Rho/ROCK signaling and α-Catenin mediate β-Catenin-driven hyperplasia in the adrenal cortex via adherens junctions

How β-Catenin (βCat) mediates tissue hyperplasia is poorly understood. To explore this, we employed the adrenal cortex as a model system given its stereotypical spatial organization and the important role βCat plays in homeostasis and disease. For example, excessive production of aldosterone by the adrenal cortex (primary aldosteronism, PA) constitutes a major cause of cardiovascular morbidity and is associated with βCat gain-of-function (βCat-GOF). Adherens junctions (AJs) connect the actin cytoskeletons of adjacent zona Glomerulosa (zG) cells via a cadherin-βCat-α-Catenin complex and mediate aldosterone production.
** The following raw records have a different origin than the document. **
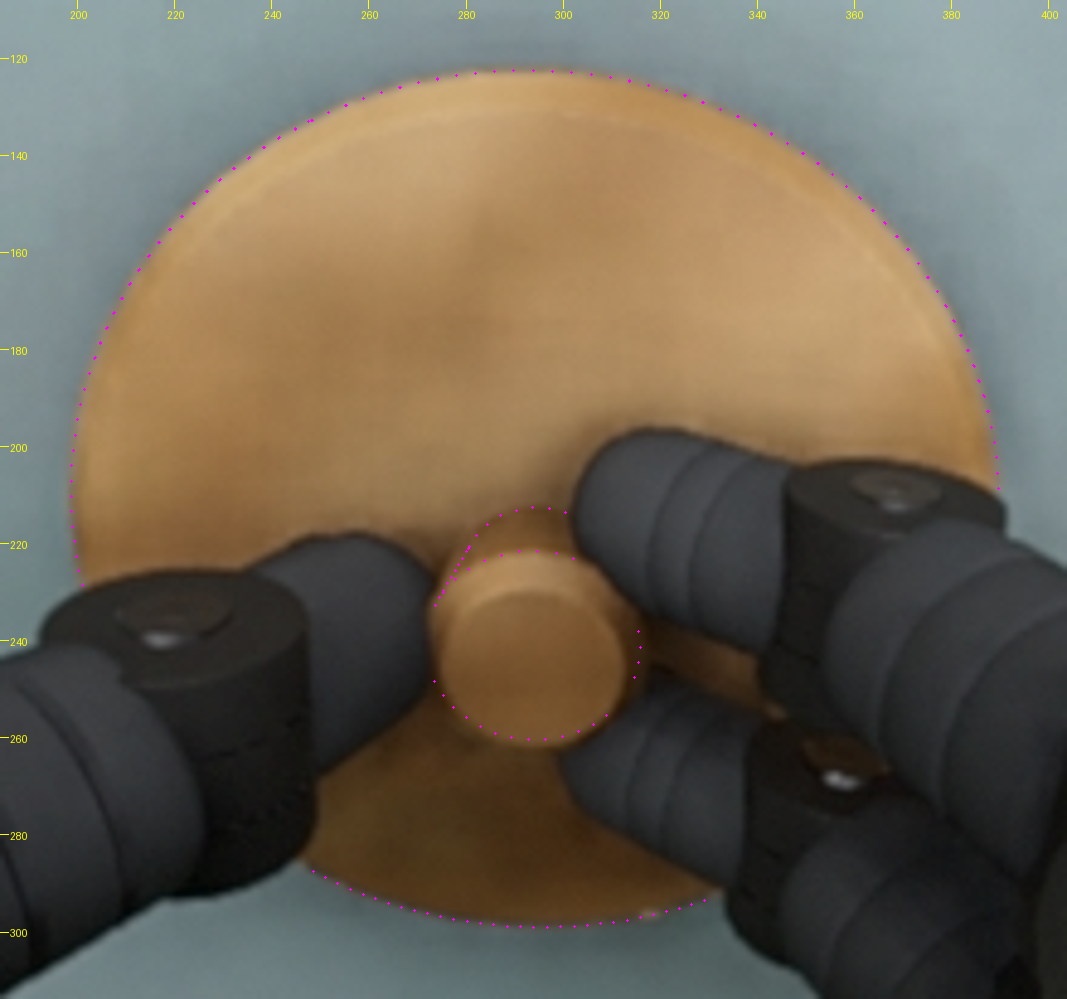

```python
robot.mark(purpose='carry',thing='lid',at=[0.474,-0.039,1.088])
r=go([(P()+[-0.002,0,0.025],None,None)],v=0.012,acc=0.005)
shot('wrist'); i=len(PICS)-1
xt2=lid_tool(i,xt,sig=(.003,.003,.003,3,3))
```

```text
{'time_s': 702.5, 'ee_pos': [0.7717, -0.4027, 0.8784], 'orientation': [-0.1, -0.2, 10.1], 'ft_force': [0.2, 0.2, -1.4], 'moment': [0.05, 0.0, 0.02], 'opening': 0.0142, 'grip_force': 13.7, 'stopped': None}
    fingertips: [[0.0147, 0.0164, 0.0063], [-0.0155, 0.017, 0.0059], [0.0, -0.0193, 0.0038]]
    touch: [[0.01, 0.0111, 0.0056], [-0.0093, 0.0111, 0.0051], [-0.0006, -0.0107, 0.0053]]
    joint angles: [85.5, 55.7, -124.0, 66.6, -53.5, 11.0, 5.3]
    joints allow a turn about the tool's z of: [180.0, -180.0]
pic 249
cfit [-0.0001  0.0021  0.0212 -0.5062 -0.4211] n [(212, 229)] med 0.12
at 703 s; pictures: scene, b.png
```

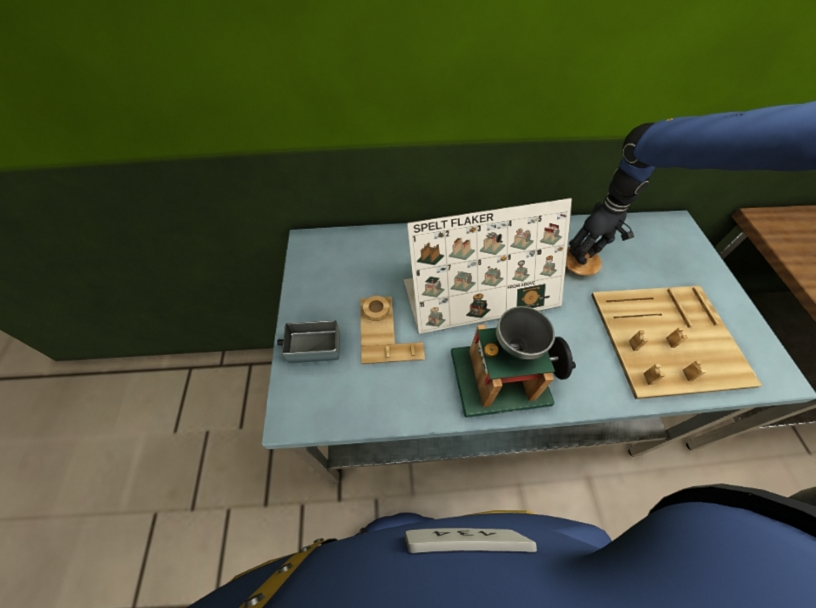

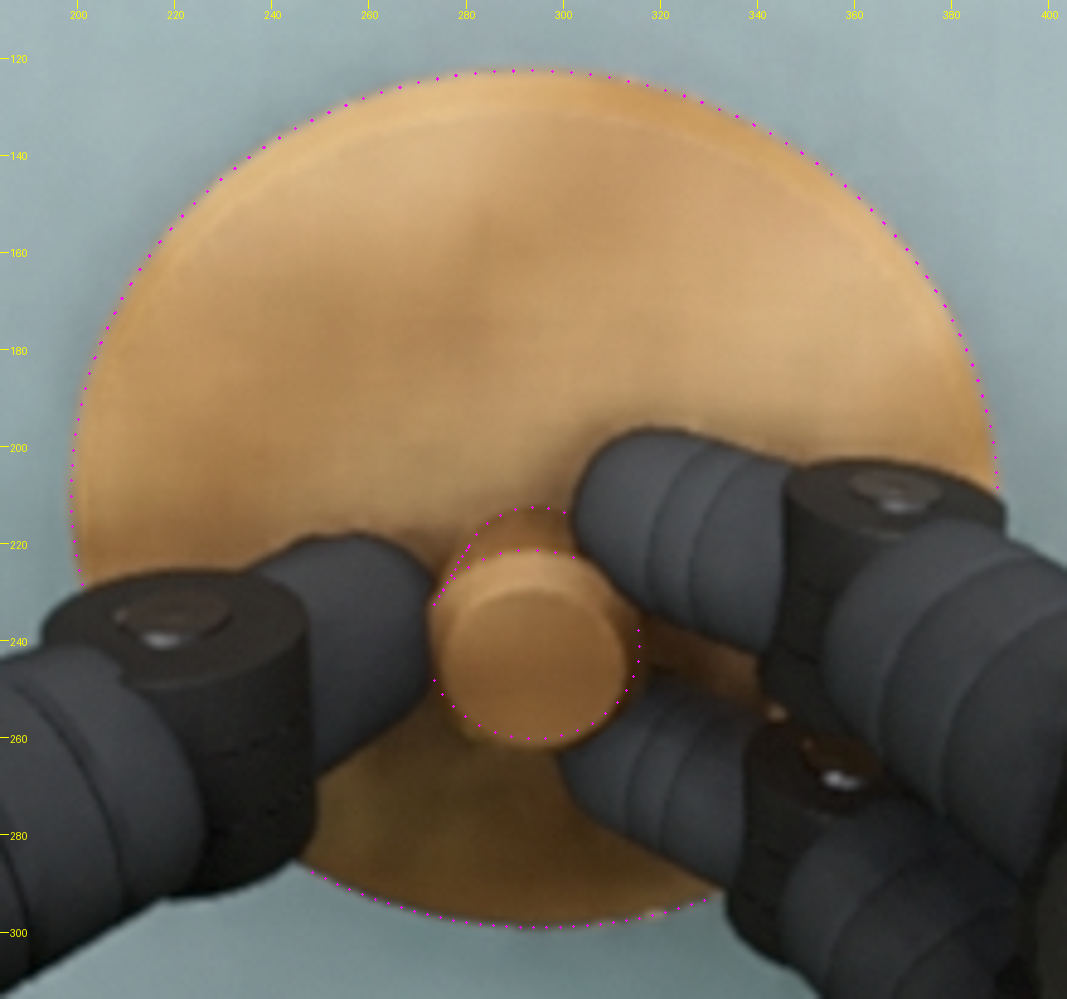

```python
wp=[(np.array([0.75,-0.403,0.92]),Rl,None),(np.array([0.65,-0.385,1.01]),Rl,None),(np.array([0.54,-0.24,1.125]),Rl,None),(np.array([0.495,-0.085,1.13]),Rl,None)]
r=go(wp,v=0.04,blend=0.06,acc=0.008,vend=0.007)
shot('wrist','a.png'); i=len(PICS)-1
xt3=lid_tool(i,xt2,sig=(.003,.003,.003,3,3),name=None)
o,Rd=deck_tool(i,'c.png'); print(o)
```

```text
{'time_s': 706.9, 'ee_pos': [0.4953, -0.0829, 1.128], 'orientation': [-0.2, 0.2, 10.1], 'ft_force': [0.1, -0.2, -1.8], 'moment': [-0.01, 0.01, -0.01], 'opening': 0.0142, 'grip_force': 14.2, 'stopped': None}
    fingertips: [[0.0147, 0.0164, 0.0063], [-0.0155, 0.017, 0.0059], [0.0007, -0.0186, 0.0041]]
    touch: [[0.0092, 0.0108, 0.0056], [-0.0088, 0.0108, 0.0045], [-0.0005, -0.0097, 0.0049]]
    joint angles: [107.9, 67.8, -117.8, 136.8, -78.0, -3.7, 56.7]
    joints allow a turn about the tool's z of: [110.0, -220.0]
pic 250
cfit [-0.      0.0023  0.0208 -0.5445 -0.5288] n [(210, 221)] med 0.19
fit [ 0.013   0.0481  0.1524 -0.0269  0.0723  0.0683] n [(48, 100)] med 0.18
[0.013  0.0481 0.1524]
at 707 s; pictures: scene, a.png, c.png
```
Whether βCat-GOF drives zG hyperplasia, a key feature of PA, via AJs is unknown. Here, we showed that aldosterone secretagogues (K+, AngII) and βCat-GOF mediated AJ formation via Rho/ROCK/actomyosin signaling. In addition, Rho/ROCK inhibition led to altered zG rosette morphology and decreased aldosterone production. Mice with zG-specific βCat-GOF demonstrated increased AJ formation and zG hyperplasia, which was blunted by Rho/ROCK inhibition and deletion of α-Catenin. βCat also impacted AJ formation independently of its role as a transcription factor. Furthermore, analysis of human aldosterone-producing adenomas revealed high levels of βCat expression were associated with increased membranous expression of K-Cadherin. Together, our findings identified Rho/ROCK signaling and αCat as key mediators of AJ formation and βCat-driven hyperplasia.